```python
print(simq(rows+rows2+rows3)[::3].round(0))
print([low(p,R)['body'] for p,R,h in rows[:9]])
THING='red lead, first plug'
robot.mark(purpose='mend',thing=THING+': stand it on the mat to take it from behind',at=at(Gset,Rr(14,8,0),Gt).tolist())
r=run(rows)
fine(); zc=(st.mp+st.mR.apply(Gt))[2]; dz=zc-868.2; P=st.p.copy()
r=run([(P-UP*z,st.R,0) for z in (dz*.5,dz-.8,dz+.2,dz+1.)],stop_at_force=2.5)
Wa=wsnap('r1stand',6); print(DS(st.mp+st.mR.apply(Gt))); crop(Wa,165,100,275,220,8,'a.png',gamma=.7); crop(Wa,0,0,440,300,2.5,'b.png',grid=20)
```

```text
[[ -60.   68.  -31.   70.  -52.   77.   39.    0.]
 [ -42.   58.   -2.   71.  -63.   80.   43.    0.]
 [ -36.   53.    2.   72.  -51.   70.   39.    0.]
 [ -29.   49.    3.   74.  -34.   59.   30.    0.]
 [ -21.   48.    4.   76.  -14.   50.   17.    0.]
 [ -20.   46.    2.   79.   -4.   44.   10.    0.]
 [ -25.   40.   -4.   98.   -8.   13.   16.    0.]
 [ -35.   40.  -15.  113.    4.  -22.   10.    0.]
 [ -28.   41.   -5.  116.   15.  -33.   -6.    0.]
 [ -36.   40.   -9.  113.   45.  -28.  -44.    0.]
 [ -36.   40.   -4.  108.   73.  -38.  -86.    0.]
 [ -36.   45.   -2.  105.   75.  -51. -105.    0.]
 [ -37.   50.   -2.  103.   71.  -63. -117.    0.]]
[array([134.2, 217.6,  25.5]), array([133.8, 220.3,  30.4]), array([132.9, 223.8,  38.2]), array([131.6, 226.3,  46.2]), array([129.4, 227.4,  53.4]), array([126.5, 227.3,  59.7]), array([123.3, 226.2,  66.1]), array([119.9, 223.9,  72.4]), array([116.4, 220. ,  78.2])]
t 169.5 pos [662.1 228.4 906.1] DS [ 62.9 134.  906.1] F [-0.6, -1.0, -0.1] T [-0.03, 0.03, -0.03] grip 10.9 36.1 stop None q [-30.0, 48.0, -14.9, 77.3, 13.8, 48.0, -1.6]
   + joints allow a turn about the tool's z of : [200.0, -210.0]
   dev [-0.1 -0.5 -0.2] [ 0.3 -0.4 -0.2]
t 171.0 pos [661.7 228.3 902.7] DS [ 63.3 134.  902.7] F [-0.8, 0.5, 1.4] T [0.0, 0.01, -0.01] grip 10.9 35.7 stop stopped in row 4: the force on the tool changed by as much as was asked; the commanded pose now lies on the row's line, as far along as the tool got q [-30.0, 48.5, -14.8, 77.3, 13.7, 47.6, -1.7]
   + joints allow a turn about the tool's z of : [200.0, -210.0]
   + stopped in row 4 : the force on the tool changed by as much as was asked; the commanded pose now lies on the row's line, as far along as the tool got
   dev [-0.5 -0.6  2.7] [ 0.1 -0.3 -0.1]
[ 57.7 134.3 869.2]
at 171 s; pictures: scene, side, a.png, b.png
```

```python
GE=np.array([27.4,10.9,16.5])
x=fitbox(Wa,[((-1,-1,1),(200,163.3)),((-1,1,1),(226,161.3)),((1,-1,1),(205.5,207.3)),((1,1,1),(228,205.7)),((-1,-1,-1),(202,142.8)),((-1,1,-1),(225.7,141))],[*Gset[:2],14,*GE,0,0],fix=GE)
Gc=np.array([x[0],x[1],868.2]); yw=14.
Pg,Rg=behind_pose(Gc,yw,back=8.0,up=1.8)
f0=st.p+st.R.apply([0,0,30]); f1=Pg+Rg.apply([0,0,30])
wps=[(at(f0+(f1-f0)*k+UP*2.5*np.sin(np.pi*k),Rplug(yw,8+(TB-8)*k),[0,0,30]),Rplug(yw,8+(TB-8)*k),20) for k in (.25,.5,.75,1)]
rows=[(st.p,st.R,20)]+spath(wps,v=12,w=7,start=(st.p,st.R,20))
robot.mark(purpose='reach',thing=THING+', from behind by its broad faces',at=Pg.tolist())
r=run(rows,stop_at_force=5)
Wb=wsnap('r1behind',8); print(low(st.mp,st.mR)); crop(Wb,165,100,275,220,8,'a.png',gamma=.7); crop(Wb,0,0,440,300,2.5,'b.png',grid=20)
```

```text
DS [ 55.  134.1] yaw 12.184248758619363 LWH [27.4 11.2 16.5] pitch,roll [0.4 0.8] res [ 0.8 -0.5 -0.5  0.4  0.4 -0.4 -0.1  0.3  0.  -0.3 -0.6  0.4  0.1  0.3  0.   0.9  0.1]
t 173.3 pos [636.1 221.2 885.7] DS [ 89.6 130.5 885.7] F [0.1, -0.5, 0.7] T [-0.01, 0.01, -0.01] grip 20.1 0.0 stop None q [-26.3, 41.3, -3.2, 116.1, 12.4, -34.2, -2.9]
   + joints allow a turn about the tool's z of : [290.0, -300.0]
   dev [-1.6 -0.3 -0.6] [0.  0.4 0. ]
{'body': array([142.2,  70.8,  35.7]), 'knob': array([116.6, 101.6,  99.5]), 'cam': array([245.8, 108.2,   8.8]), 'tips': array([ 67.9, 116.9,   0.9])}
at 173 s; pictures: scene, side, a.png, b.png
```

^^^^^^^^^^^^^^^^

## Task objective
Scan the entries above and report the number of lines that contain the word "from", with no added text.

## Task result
2